Family members and friends of individuals struggling with active addiction often face their own inner battle. It is difficult for parents, partners and peers to witness the self-inflicted pain and suffering of their loved one. The compassionate heart of a parent often seeks to provide unconditional love, support and acceptance regardless of the situation and spouses feel bound by their vows that state “for better or for worse, in sickness and in health.”
Friends also face a troubling reality in wanting to support, encourage and accept the person they love so to avoid adding more pain to their addicted loved one’s destructive process. The idea that true friendship depends on a “ride or die” mentality is a dangerous one in most situations. In the case of active addiction, it can be deadly.
The Seven Caring Habits
Dr. William Glasser, father of Choice Theory and Reality Therapy, designated acceptance as one of the seven caring habits. Alongside trusting, supporting, encouraging, listening, negotiating differences and respecting, accepting is a behavior that nurtures and serves to grow relationships. The seven opposite of these are defined by Glasser as deadly habits and essentially destroy or kill relationships of any category.
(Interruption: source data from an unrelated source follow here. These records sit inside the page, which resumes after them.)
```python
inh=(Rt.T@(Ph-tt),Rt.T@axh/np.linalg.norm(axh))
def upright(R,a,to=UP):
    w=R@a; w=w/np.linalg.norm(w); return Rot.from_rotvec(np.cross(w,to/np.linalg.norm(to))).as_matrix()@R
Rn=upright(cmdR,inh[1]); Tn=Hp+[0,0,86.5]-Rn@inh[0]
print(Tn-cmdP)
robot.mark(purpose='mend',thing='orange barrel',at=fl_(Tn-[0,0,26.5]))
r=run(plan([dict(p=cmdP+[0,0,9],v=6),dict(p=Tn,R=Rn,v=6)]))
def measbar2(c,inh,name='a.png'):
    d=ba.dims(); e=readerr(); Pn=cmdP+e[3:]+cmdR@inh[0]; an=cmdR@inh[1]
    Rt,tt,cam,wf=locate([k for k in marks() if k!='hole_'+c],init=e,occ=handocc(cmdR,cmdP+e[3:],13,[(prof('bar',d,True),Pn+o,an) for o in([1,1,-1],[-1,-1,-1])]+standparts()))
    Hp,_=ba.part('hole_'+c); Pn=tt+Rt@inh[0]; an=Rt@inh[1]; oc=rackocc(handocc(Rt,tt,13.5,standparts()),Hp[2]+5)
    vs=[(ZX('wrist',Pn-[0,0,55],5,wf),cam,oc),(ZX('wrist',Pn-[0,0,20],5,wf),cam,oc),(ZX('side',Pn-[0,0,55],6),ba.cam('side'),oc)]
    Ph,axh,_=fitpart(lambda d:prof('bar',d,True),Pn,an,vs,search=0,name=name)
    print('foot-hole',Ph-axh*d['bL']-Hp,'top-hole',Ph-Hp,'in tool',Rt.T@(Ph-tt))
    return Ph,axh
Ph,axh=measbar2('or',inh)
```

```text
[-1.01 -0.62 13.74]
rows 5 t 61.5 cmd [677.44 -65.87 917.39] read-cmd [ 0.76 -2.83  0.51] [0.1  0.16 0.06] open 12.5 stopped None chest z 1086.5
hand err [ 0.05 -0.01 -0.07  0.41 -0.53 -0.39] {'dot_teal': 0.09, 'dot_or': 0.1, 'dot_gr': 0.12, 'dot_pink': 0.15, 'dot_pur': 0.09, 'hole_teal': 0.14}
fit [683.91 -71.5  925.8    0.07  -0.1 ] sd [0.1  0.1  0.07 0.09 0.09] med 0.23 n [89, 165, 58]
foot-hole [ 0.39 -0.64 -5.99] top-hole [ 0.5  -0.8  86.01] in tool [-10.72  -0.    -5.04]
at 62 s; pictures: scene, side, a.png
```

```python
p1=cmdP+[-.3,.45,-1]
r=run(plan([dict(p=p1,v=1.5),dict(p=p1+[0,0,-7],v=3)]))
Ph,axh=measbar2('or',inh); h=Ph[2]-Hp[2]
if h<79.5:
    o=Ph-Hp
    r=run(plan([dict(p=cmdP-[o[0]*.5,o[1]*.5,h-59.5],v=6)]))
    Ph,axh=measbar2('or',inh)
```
Based on this idea, friends, family and significant others often feel guilty in refusing to accept the negative behaviors, consequences and resulting chaos created by the individual in active addiction. In fact, they toil over the idea of emotional detachment—the process of letting go—because the terminology and experience seems cruel or lacking in empathy for their loved one.
However, there is a difference between acceptance—a caring habit—and enabling.
The Root of Enabling
Enabling is a destructive pattern of behavior which resembles acceptance and other caring habits. But, contrary to its appearance, enabling is not love. It is, in fact, anti-love because it ultimately serves to keep the individual in active addiction.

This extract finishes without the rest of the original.